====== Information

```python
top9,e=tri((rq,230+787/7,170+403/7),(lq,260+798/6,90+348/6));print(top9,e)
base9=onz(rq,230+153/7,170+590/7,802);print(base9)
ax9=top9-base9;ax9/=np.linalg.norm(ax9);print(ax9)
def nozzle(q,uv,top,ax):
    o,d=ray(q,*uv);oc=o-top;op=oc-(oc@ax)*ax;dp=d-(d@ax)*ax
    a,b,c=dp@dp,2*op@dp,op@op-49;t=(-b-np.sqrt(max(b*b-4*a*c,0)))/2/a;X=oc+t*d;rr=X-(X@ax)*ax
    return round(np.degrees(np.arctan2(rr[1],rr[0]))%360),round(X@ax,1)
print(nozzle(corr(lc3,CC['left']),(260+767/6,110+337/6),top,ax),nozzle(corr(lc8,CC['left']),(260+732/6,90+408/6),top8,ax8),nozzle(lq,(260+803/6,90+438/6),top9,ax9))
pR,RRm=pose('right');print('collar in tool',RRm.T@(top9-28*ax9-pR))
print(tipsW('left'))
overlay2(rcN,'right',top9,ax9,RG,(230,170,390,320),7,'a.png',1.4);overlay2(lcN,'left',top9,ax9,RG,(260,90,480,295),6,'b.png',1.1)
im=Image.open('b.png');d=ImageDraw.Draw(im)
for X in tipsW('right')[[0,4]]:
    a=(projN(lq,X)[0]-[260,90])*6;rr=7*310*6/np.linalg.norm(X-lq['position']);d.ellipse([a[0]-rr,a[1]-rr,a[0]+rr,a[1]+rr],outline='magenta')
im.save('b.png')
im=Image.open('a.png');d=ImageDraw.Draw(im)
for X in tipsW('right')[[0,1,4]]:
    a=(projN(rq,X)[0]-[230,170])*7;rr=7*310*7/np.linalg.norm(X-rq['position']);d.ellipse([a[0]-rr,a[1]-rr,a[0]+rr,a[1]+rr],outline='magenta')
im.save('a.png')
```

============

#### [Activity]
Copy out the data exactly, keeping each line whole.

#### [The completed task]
```python
top9,e=tri((rq,230+787/7,170+403/7),(lq,260+798/6,90+348/6));print(top9,e)
base9=onz(rq,230+153/7,170+590/7,802);print(base9)
ax9=top9-base9;ax9/=np.linalg.norm(ax9);print(ax9)
def nozzle(q,uv,top,ax):
    o,d=ray(q,*uv);oc=o-top;op=oc-(oc@ax)*ax;dp=d-(d@ax)*ax
    a,b,c=dp@dp,2*op@dp,op@op-49;t=(-b-np.sqrt(max(b*b-4*a*c,0)))/2/a;X=oc+t*d;rr=X-(X@ax)*ax
    return round(np.degrees(np.arctan2(rr[1],rr[0]))%360),round(X@ax,1)
print(nozzle(corr(lc3,CC['left']),(260+767/6,110+337/6),top,ax),nozzle(corr(lc8,CC['left']),(260+732/6,90+408/6),top8,ax8),nozzle(lq,(260+803/6,90+438/6),top9,ax9))
pR,RRm=pose('right');print('collar in tool',RRm.T@(top9-28*ax9-pR))
print(tipsW('left'))
overlay2(rcN,'right',top9,ax9,RG,(230,170,390,320),7,'a.png',1.4);overlay2(lcN,'left',top9,ax9,RG,(260,90,480,295),6,'b.png',1.1)
im=Image.open('b.png');d=ImageDraw.Draw(im)
for X in tipsW('right')[[0,4]]:
    a=(projN(lq,X)[0]-[260,90])*6;rr=7*310*6/np.linalg.norm(X-lq['position']);d.ellipse([a[0]-rr,a[1]-rr,a[0]+rr,a[1]+rr],outline='magenta')
im.save('b.png')
im=Image.open('a.png');d=ImageDraw.Draw(im)
for X in tipsW('right')[[0,1,4]]:
    a=(projN(rq,X)[0]-[230,170])*7;rr=7*310*7/np.linalg.norm(X-rq['position']);d.ellipse([a[0]-rr,a[1]-rr,a[0]+rr,a[1]+rr],outline='magenta')
im.save('a.png')
```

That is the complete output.